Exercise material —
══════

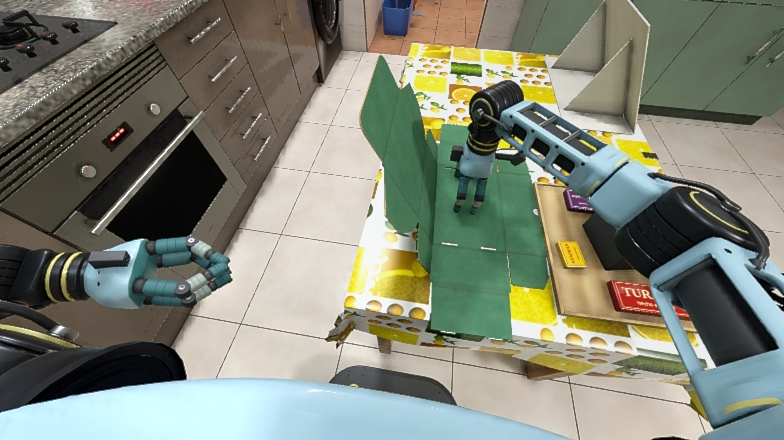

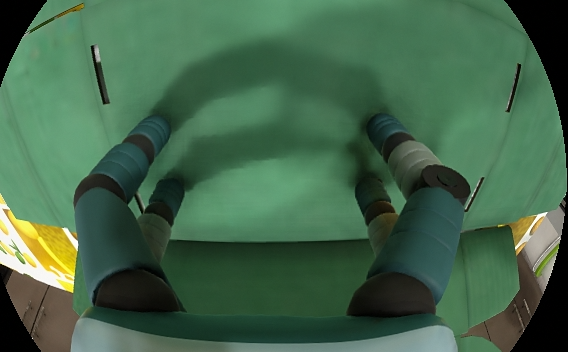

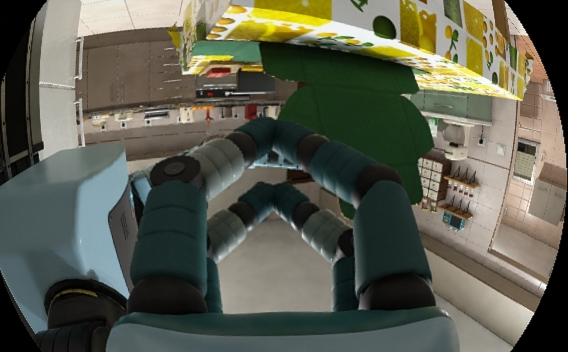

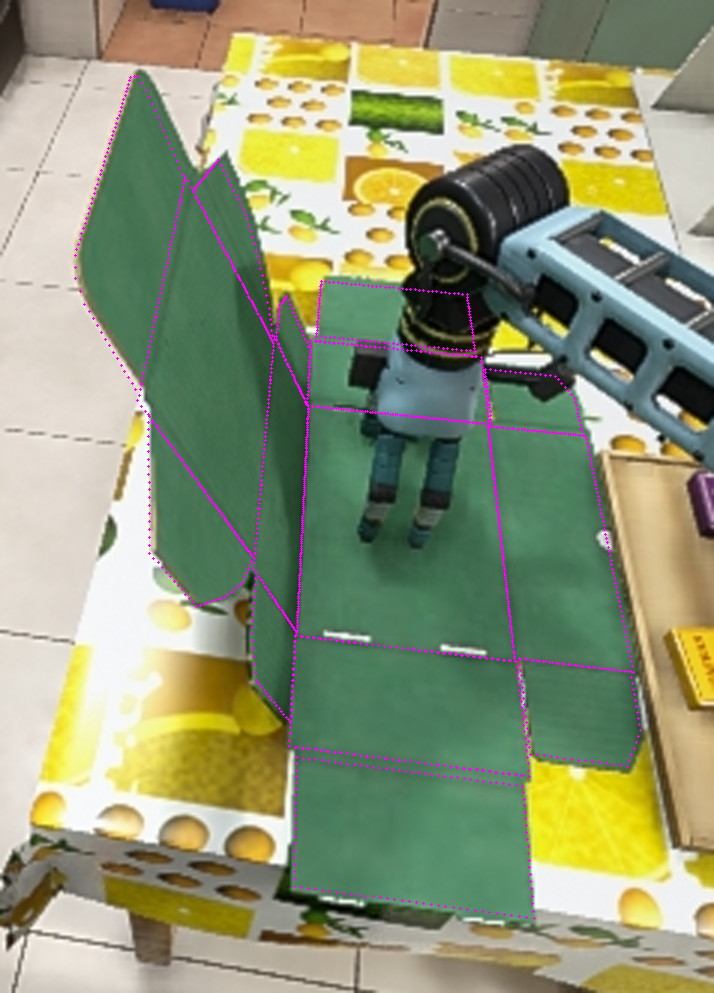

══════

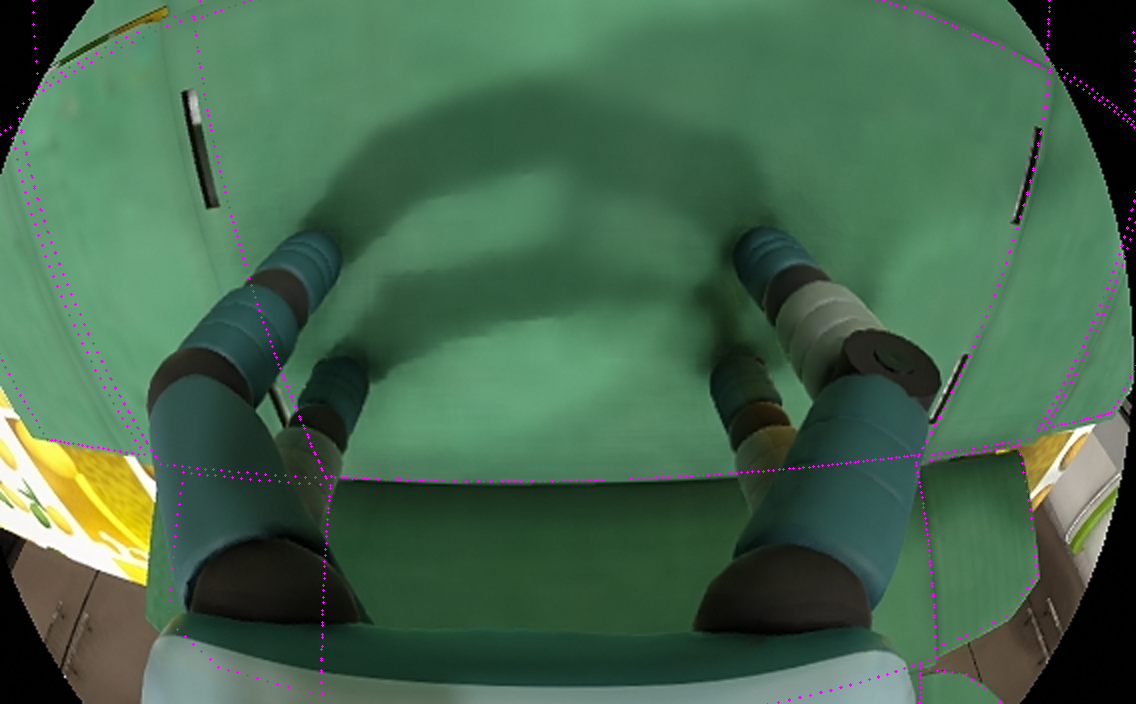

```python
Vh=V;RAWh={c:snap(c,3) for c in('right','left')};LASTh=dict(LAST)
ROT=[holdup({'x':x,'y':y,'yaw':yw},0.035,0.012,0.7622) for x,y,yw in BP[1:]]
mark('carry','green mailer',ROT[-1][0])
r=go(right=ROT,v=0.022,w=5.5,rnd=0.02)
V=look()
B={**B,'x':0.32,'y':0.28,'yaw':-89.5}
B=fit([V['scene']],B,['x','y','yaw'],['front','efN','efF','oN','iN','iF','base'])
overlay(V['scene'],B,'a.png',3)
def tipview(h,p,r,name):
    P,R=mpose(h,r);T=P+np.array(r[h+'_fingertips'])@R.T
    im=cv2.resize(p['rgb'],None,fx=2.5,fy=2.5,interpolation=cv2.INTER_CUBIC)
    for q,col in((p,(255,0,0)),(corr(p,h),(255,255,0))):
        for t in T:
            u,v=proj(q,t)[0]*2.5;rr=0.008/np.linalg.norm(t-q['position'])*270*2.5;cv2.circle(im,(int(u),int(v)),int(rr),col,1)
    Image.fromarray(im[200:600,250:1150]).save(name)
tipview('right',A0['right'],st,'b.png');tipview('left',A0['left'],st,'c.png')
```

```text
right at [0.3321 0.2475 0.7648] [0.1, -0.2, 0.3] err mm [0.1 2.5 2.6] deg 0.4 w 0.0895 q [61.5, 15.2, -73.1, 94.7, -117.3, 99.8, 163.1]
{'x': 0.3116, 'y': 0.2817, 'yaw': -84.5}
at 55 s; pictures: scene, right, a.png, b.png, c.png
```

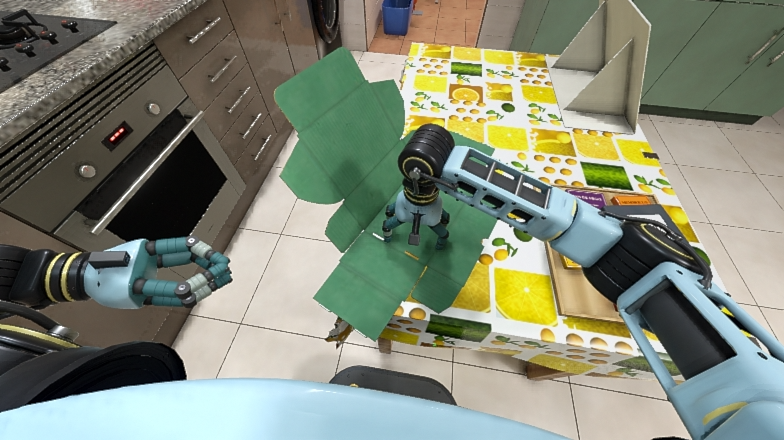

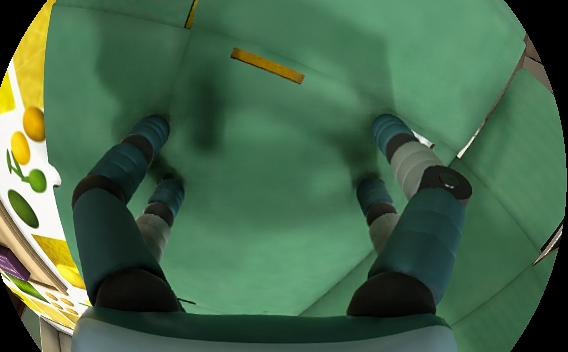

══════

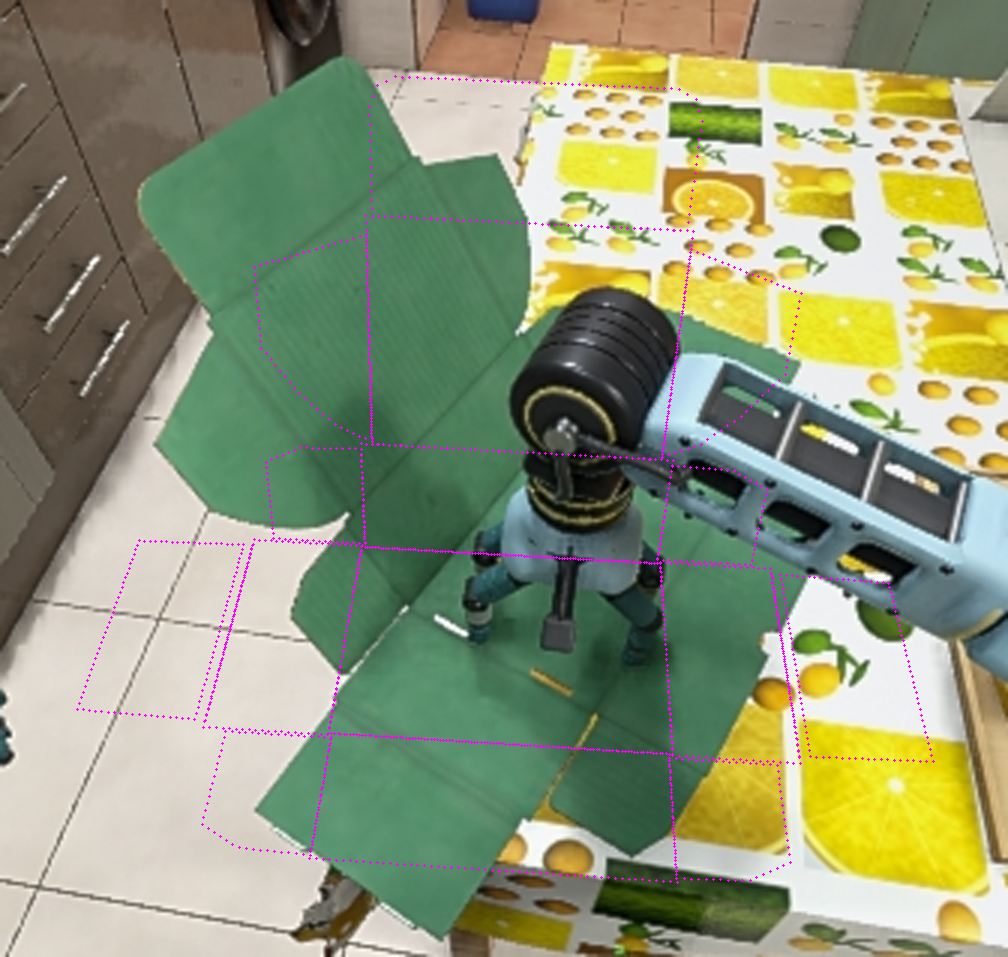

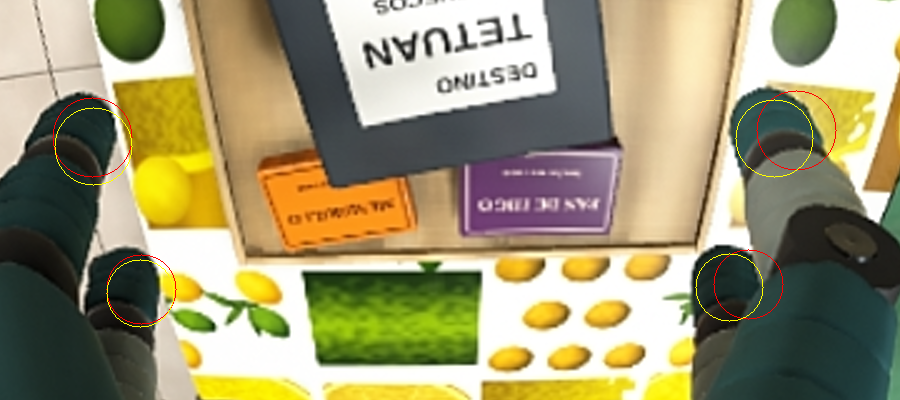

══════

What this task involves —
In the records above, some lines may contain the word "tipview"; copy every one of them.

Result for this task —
def tipview(h,p,r,name):
tipview('right',A0['right'],st,'b.png');tipview('left',A0['left'],st,'c.png')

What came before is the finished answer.